Institute for War and Peace Reporting | Giving Voice, Driving Change
Albania: Ecological Time Bomb
One of the deadliest toxic waste areas in the Balkans affords a home to some 15,000 Albanians who would rather risk contamination than move to a safer but more poverty-stricken region.
Drinking water, milk and vegetables are heavily polluted from waste generated by former chemical plants at Spitalle in the Porto Romano commune of western Durres district about 40 km from Tirana.
But far from seeking to evacuate the region, the authorities are encouraging new migration and building housing. "The area is a totally contaminated," said Ilir Qesja, head of the regional environment agency branch in Durres, who for years has vainly urged local officials to refrain from encouraging people to move here.
"At least we're alive," said herdsman Sakip Jani, a 50-year-old who looks 20 years older. "What can we do?" In a shop at the entrance to Spitalle, Dafina said, "I came 11 years ago to find a better life - I then discovered it was poisoned - but we have no alternative but to stay here." A youngster chimed in, "As you see nothing has happened to us".
Under the former communist regime, Porto Romano contained a chemical plant producing pesticides and a leather-processing factory. People still live in cottages located between the two former factories. Dr Behar Musatlliu, from the local medical centre, said residents suffer mainly from leukemia and lung illnesses as well as skin infections.
Three years ago, the United Nations Environment Protection Agency, UNEP, included the commune among the eight most contaminated areas in the country. The government, though, is doing little about it. Hundreds of tonnes of dangerous, polluting substances remain at these sites, despite a 12 million euro EU disposal project.
For the moment, the people in Spitalle can think only of fighting poverty. They never consider how close they may be to death. Between the two former factories is located the local elementary school with 431 pupils. In their breaks and after school, they play over torn sacks of pesticide. Three years ago money was spent on repairing the school building instead of tearing it down and moving the pupils out, as environmentalists wanted.
The children were asked whether they were aware of the threat, but simply shrugged their shoulders, smiled and ran away as if to show this reporter that they were healthy. A senior member of staff, who wanted to remain anonymous, said she and her colleagues had no option but to work in the area, "What can I do? I have a job and I must keep it. If I leave I cannot support a family."

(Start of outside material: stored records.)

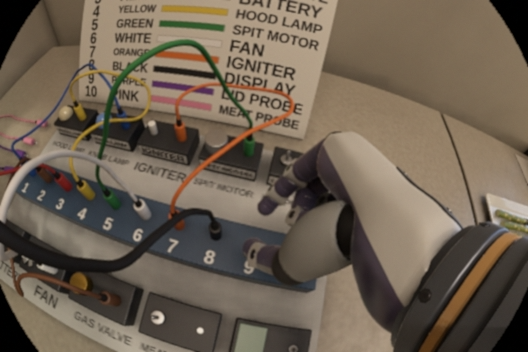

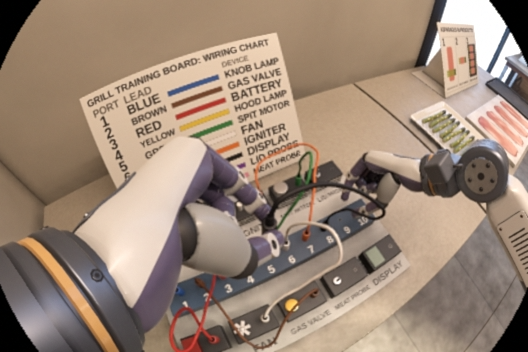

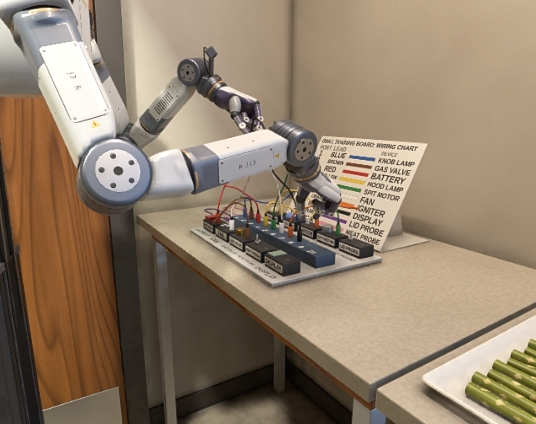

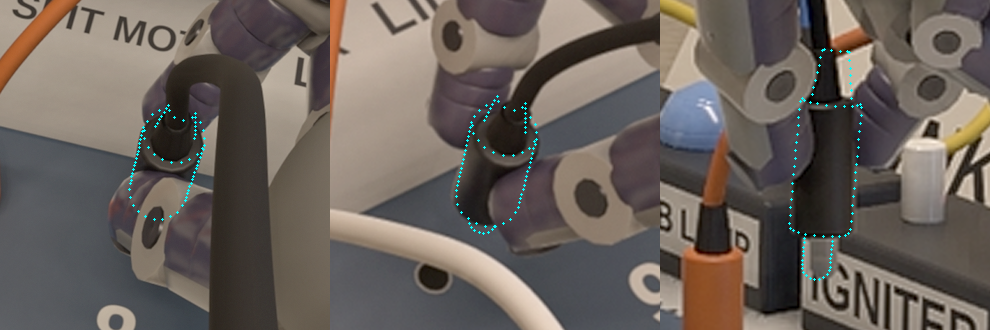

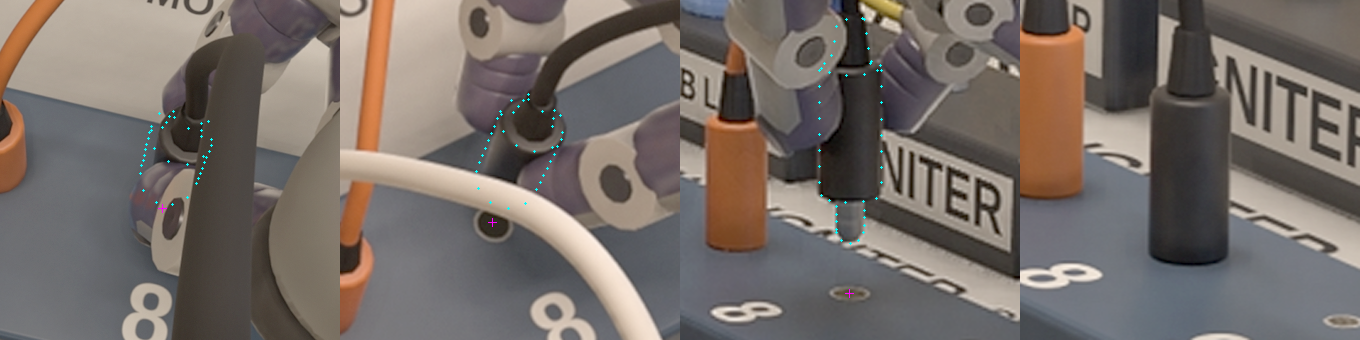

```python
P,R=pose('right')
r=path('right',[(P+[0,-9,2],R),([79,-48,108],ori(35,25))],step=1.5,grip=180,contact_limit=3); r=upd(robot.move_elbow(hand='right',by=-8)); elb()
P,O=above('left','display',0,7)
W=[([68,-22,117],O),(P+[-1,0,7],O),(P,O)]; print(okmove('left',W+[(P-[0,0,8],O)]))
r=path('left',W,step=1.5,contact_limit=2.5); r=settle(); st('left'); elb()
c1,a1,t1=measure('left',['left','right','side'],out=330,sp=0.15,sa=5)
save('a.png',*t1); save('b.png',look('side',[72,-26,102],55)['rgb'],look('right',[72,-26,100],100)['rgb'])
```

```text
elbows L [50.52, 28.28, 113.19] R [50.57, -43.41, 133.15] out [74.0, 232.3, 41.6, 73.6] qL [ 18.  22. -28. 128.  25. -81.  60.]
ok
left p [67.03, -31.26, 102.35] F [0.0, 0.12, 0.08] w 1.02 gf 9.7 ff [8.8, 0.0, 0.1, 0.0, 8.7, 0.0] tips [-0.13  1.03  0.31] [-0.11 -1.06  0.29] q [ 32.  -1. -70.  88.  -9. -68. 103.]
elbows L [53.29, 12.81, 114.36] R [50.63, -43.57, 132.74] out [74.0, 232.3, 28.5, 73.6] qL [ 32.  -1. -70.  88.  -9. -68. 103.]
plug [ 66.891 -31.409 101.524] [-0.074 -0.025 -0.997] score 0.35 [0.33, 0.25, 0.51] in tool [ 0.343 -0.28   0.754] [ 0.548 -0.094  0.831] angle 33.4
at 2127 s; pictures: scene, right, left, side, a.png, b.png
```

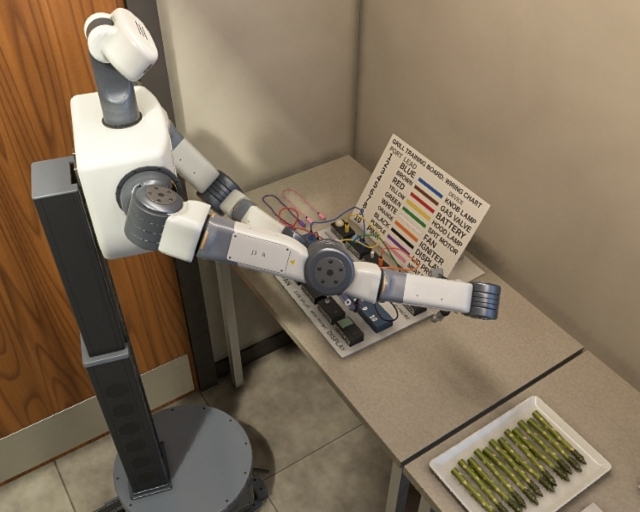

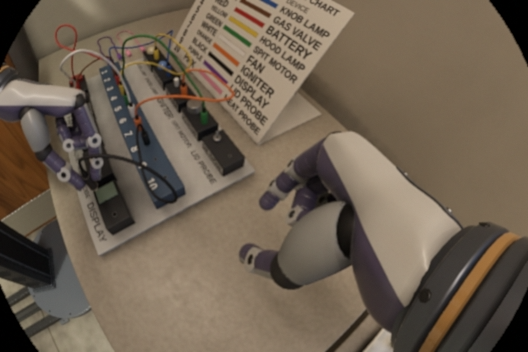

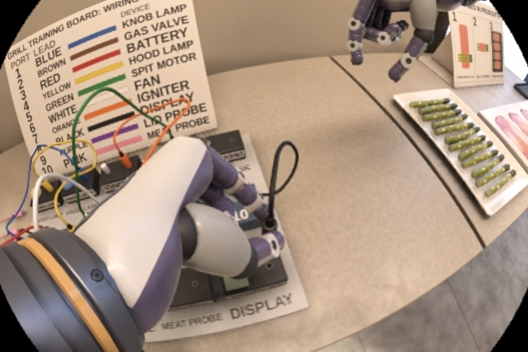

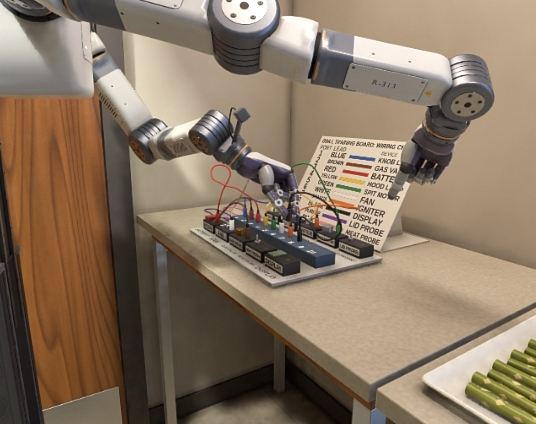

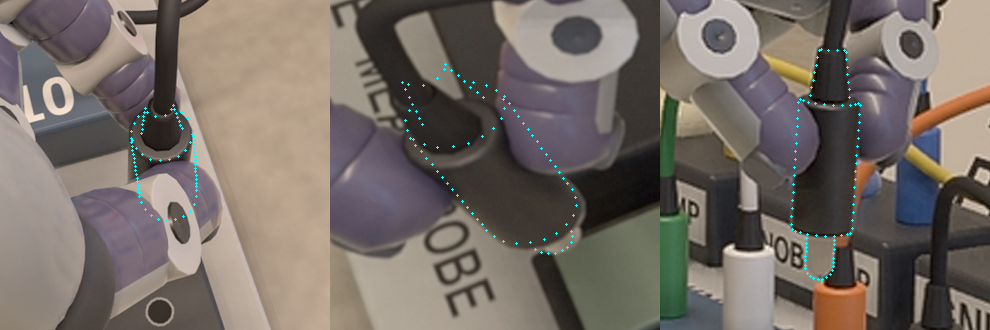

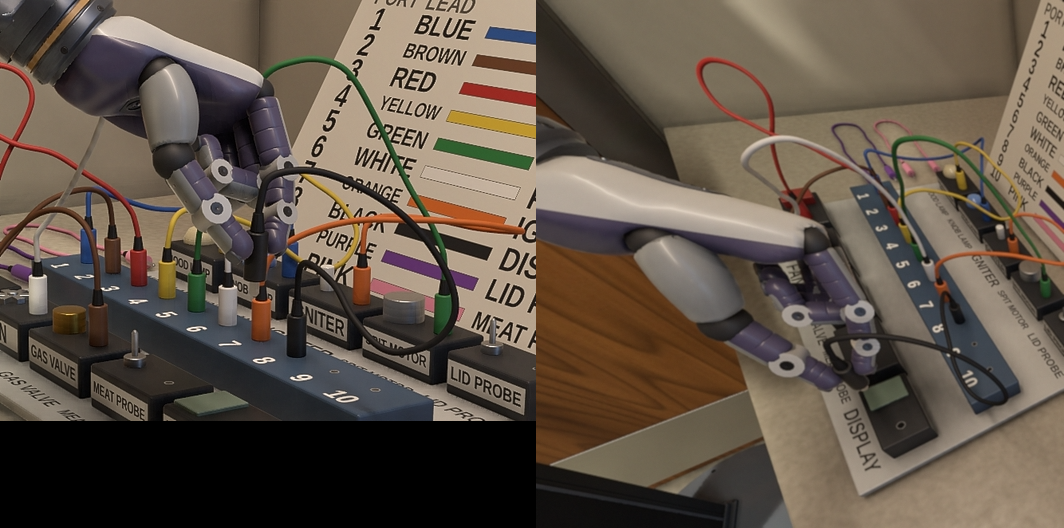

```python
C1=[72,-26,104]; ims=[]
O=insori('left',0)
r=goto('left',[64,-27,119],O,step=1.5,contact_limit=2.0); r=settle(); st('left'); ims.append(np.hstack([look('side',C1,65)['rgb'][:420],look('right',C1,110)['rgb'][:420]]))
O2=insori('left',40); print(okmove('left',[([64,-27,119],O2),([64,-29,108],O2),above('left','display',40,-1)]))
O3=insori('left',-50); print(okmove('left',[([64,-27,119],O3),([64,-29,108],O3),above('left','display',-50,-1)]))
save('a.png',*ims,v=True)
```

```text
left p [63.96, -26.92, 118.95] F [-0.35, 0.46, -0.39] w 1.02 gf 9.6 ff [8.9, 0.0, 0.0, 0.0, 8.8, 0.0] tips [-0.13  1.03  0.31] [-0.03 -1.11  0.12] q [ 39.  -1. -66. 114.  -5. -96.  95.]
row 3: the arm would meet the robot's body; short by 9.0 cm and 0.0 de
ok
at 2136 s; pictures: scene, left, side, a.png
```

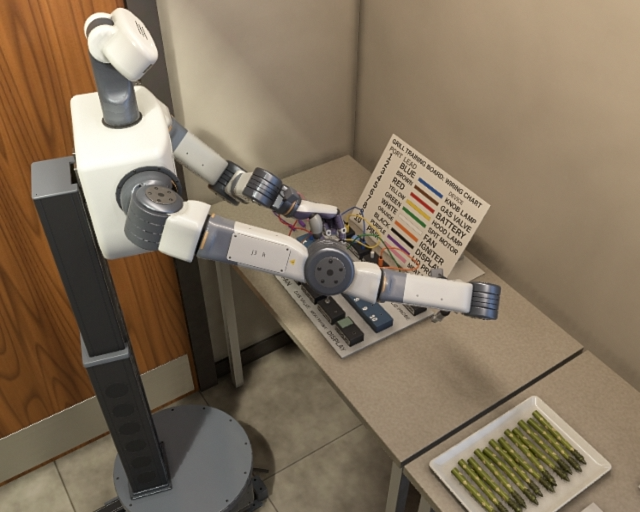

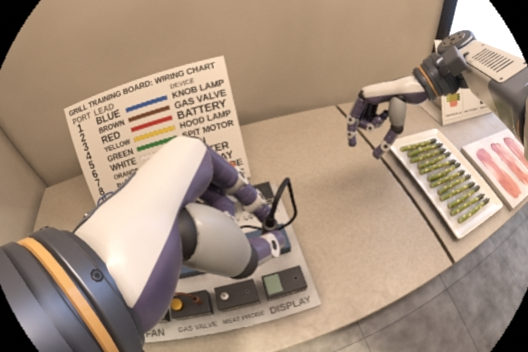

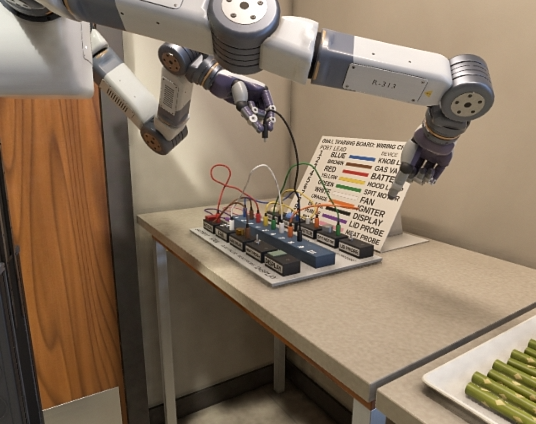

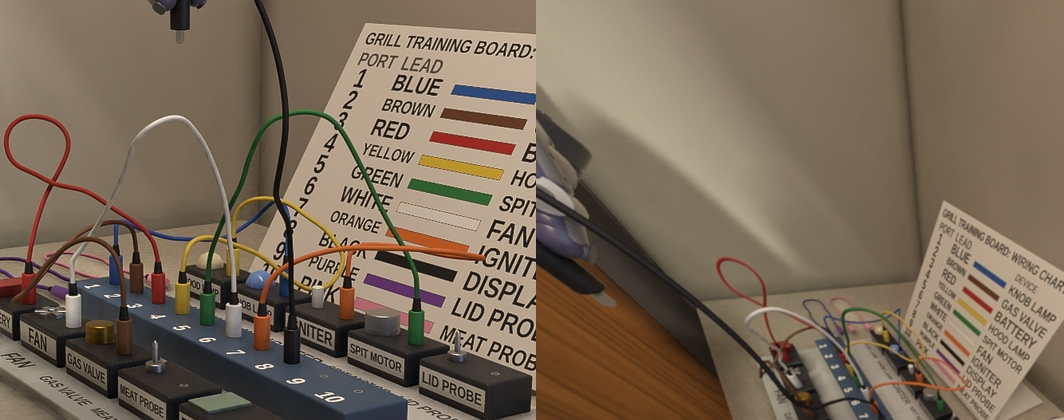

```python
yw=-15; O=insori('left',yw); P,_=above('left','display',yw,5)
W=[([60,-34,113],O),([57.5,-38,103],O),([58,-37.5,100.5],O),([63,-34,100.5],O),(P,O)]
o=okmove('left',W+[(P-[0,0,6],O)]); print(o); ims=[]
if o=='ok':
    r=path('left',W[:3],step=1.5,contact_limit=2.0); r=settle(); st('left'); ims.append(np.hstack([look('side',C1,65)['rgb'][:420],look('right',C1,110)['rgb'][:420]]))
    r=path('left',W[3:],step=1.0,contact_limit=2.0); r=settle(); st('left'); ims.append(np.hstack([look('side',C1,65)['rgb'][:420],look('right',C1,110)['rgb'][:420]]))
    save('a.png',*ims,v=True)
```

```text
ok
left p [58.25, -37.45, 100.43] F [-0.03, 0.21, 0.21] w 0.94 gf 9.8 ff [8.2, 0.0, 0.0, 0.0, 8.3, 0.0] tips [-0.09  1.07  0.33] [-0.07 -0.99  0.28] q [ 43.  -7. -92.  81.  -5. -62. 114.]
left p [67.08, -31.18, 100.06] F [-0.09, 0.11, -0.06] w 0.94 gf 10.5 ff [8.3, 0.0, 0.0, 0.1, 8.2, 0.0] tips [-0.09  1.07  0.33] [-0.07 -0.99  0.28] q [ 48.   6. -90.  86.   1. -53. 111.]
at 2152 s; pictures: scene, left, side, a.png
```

People have come to Porto Romano from places where they could not earn a living. "Who would give us land to build a house and plant crops if we moved from here?" they asked.
Genc Alizoti, head of the Durres regional council, said the authority's responsibility did not cover Porto Romano and it had no funds to tackle the problem. But he acknowledged that people should be moved from the area and the pesticides taken away. "The officials have left us in God's hands," complained Sadik Berisha, a former employee at pesticide plant.
Albania's environment ministry said international donors have given 20 million US dollars to help clear up the country's contaminated hot spots. The first step would be to remove pollutants from the inhabited areas. But given the government's track record to date, it could be some time before this happens.
Edmond Prifti is reporter with the Albanian News Agency ATA.